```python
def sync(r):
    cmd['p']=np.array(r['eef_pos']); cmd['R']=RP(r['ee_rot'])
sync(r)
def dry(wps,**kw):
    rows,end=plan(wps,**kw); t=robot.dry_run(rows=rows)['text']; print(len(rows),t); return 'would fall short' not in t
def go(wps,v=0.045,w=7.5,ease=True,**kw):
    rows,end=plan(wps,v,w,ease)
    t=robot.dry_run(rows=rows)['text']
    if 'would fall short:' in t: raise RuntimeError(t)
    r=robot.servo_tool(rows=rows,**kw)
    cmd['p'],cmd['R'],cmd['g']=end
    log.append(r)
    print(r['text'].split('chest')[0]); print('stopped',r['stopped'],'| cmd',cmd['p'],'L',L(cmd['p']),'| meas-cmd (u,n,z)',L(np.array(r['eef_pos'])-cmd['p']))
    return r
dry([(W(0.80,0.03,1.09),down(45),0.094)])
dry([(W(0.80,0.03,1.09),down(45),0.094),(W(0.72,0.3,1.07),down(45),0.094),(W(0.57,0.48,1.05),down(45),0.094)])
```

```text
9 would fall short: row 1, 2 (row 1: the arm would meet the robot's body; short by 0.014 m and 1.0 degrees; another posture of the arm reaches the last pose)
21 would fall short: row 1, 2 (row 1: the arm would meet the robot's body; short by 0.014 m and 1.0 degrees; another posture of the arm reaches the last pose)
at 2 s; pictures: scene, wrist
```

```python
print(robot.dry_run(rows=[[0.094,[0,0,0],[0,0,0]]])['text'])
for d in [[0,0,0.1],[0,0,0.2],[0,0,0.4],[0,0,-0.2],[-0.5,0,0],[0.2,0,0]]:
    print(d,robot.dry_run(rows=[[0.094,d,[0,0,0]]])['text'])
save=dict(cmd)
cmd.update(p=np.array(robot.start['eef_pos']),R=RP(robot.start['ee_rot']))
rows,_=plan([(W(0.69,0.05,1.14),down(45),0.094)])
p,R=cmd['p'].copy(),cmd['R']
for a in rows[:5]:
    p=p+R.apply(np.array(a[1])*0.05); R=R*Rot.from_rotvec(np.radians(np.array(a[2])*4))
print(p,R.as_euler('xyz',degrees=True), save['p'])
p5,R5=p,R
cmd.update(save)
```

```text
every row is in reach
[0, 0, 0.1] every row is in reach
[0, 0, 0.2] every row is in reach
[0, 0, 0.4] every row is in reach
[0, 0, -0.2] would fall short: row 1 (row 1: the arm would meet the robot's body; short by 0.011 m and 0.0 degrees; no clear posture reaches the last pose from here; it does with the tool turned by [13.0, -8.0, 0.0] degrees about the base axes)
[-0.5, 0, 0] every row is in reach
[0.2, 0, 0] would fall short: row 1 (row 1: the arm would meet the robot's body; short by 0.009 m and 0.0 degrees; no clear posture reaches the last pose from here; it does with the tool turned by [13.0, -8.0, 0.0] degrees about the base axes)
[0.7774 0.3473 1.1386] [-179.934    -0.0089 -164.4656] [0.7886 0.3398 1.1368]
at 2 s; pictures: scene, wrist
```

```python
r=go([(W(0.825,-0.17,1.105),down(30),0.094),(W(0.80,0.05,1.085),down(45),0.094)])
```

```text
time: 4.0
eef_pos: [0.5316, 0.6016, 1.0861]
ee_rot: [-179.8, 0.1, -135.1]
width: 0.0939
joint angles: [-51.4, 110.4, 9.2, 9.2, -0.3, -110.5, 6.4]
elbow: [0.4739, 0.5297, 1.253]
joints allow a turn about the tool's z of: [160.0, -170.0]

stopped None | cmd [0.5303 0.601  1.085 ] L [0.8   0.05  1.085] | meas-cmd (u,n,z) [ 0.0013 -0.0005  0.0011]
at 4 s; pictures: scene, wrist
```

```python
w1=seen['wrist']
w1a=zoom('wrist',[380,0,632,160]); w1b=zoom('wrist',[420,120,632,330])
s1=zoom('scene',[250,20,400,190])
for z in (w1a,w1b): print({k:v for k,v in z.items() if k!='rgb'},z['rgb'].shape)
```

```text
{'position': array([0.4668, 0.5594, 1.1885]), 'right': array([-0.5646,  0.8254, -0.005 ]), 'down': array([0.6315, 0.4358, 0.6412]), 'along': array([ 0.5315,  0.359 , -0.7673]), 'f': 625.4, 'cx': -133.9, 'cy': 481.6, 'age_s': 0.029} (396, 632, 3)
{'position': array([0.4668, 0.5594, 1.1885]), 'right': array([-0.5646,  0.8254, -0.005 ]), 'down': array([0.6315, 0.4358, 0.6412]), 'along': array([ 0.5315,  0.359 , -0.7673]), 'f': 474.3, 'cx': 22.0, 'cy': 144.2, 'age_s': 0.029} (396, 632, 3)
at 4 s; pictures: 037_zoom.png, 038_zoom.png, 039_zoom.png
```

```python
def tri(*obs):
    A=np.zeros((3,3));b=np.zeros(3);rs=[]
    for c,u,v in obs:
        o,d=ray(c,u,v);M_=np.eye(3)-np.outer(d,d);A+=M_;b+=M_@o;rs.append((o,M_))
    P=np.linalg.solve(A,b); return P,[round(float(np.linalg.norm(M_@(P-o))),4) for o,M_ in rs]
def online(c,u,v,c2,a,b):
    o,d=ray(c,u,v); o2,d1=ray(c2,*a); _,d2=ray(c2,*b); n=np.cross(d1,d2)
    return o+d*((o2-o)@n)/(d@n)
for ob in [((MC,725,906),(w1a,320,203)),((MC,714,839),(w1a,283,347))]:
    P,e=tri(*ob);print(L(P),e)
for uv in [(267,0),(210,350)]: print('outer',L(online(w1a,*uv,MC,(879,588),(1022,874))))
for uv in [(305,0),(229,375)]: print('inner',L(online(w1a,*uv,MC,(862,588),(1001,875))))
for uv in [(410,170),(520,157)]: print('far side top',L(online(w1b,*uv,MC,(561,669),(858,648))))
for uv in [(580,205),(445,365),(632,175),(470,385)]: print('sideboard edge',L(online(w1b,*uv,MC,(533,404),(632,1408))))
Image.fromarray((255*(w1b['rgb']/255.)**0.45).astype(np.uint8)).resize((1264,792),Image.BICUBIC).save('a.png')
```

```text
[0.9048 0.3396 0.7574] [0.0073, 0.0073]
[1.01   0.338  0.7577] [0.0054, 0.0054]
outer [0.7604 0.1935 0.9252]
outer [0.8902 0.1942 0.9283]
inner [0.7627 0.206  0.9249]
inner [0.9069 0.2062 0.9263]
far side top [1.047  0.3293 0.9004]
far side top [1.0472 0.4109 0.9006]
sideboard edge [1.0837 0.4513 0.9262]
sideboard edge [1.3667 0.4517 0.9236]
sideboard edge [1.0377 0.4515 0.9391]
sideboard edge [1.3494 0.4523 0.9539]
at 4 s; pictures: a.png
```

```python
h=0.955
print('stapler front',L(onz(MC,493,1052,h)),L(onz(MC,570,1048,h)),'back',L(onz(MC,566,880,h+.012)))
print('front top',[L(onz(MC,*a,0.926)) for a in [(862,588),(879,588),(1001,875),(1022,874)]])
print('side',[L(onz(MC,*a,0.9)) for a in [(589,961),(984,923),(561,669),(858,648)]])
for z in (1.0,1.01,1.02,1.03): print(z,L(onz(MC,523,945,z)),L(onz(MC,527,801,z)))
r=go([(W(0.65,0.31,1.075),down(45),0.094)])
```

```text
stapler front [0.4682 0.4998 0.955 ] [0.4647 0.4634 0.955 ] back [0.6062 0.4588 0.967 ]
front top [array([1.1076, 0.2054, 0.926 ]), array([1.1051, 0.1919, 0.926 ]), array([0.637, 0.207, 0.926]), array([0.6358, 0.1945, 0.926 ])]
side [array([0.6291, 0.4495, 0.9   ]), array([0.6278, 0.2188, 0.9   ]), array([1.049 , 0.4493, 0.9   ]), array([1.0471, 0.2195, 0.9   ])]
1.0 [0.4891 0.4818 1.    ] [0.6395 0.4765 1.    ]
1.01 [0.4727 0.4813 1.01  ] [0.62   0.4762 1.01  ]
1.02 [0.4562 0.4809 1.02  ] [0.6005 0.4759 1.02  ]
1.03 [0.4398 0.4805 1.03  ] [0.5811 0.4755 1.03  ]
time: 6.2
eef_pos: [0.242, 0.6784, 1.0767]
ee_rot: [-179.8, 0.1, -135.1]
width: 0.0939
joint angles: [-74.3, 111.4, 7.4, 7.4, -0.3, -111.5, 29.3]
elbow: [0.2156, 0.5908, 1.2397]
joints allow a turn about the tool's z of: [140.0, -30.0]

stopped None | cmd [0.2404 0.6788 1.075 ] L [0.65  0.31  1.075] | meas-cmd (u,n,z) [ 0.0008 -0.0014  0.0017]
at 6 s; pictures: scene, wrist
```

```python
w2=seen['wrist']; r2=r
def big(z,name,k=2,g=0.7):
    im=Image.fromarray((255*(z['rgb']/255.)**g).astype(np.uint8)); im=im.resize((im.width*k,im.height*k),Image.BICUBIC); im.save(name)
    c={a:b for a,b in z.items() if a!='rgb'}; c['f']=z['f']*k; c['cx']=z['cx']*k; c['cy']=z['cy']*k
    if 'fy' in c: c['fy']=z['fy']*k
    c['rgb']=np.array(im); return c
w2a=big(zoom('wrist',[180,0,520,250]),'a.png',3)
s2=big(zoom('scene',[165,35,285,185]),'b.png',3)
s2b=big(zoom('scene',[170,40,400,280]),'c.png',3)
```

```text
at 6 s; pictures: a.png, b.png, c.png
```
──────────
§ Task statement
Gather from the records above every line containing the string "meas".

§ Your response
    print(r['text'].split('chest')[0]); print('stopped',r['stopped'],'| cmd',cmd['p'],'L',L(cmd['p']),'| meas-cmd (u,n,z)',L(np.array(r['eef_pos'])-cmd['p']))
stopped None | cmd [0.5303 0.601  1.085 ] L [0.8   0.05  1.085] | meas-cmd (u,n,z) [ 0.0013 -0.0005  0.0011]
stopped None | cmd [0.2404 0.6788 1.075 ] L [0.65  0.31  1.075] | meas-cmd (u,n,z) [ 0.0008 -0.0014  0.0017]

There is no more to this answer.